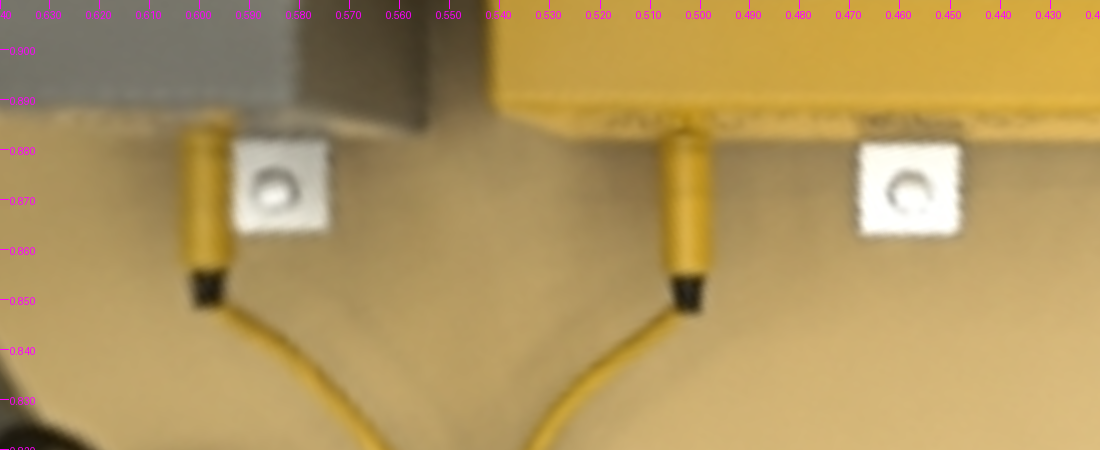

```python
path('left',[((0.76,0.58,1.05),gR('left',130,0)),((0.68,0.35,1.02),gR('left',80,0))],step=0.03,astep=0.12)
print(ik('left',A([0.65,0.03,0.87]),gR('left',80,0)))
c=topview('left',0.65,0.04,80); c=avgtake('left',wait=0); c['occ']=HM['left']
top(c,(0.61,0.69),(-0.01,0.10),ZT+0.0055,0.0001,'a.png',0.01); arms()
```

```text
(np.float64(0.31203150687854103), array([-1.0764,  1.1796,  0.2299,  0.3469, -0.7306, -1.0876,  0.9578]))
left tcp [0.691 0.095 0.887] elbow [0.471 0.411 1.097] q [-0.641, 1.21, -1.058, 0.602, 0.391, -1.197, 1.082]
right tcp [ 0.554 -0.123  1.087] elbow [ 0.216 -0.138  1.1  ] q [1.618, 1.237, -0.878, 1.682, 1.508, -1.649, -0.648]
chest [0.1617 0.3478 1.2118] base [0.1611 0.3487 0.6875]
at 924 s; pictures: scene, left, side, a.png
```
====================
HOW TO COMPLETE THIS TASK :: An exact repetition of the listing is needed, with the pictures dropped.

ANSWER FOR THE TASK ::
```python
path('left',[((0.76,0.58,1.05),gR('left',130,0)),((0.68,0.35,1.02),gR('left',80,0))],step=0.03,astep=0.12)
print(ik('left',A([0.65,0.03,0.87]),gR('left',80,0)))
c=topview('left',0.65,0.04,80); c=avgtake('left',wait=0); c['occ']=HM['left']
top(c,(0.61,0.69),(-0.01,0.10),ZT+0.0055,0.0001,'a.png',0.01); arms()
```

```text
(np.float64(0.31203150687854103), array([-1.0764,  1.1796,  0.2299,  0.3469, -0.7306, -1.0876,  0.9578]))
left tcp [0.691 0.095 0.887] elbow [0.471 0.411 1.097] q [-0.641, 1.21, -1.058, 0.602, 0.391, -1.197, 1.082]
right tcp [ 0.554 -0.123  1.087] elbow [ 0.216 -0.138  1.1  ] q [1.618, 1.237, -0.878, 1.682, 1.508, -1.649, -0.648]
chest [0.1617 0.3478 1.2118] base [0.1611 0.3487 0.6875]
at 924 s; pictures: scene, left, side, a.png
```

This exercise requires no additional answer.